Chest manifestations and disease activity at diagnosis may help predict the risk of infections during hospital stays in patients with anti-neutrophil cytoplasmic antibody (ANCA)-associated vasculitis (AAV), a retrospective study suggests.
The South Korean study, “Birmingham vasculitis activity and chest manifestation at diagnosis can predict hospitalised infection in ANCA-associated vasculitis,” was published in the journal Clinical Rheumatology.
Previous studies have reported that serious infections occur in 20% to 60% of AAV patients.
Researchers assessed the potential risk factors for infections in hospitalized patients and which factors may predict the risk of infection by performing a retrospectively review of the medical records of 154 South Korean patients with AAV.
They included several parameters in their analysis, including age, gender, follow-up duration — the time from diagnosis to a patient’s last visit to the hospital — and the gap-time, the period from diagnosis to the first hospital admission due to a serious infection, and to the last visit for patients without it.

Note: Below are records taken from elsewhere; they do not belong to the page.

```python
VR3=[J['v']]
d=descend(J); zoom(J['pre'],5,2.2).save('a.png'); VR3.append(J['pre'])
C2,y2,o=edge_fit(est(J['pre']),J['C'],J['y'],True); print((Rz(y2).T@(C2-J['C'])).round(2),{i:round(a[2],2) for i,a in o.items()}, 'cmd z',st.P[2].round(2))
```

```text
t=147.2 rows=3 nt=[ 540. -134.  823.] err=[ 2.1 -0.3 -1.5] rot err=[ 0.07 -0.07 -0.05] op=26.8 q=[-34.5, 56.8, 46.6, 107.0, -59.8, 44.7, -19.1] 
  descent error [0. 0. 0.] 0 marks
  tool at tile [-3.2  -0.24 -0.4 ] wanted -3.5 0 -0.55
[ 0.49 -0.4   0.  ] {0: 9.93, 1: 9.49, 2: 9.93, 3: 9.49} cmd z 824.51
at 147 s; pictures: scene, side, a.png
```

Researchers also analyzed patients’ clinical symptoms and assessed disease activity through the Birmingham vasculitis activity score (BVAS) or BVAS for granulomatosis with polyangiitis (GPA) and five factor score (FFS) 2009, as well as which therapies were administered.
Out of 154 patients, 28.6% were hospitalized for serious infections. Five patients (3.2%) were hospitalized for an infection more than two times.
The most common cause of infections was bacterial pneumonia, confirmed in 29 of 56 episodes of hospitalizations, followed by fungal infections, including aspergillosis, bacterial biliary infection, and P. jirovecii infection.
While previous reports associated older age with a higher risk of infection, researchers found no association between age and risk for hospitalized infections in all AAV patients.
They also found that the factors significantly associated with hospitalized infection during the gap-time duration was chest manifestations and a BVAS value of 20.5 or higher at the time of diagnosis.
“Of 44 patients with hospitalized infection, 32 patients had chest manifestation at diagnosis, … 17 of 32 patients exhibited bacterial pneumonia and 7 of 32 patients exhibited lung infection by fungus, including aspergillosis or P. jirovecii,” researchers wrote.
These results, researchers speculated, may suggest that initial lung manifestations in AAV patients increase the risk for infections in the respiratory tract.
Based on these findings, they recommend a preventive therapy with antibiotics for P. jirovecii to all patients with AAV being treated with glucocorticoids alone or in combination with immunosuppressive drugs.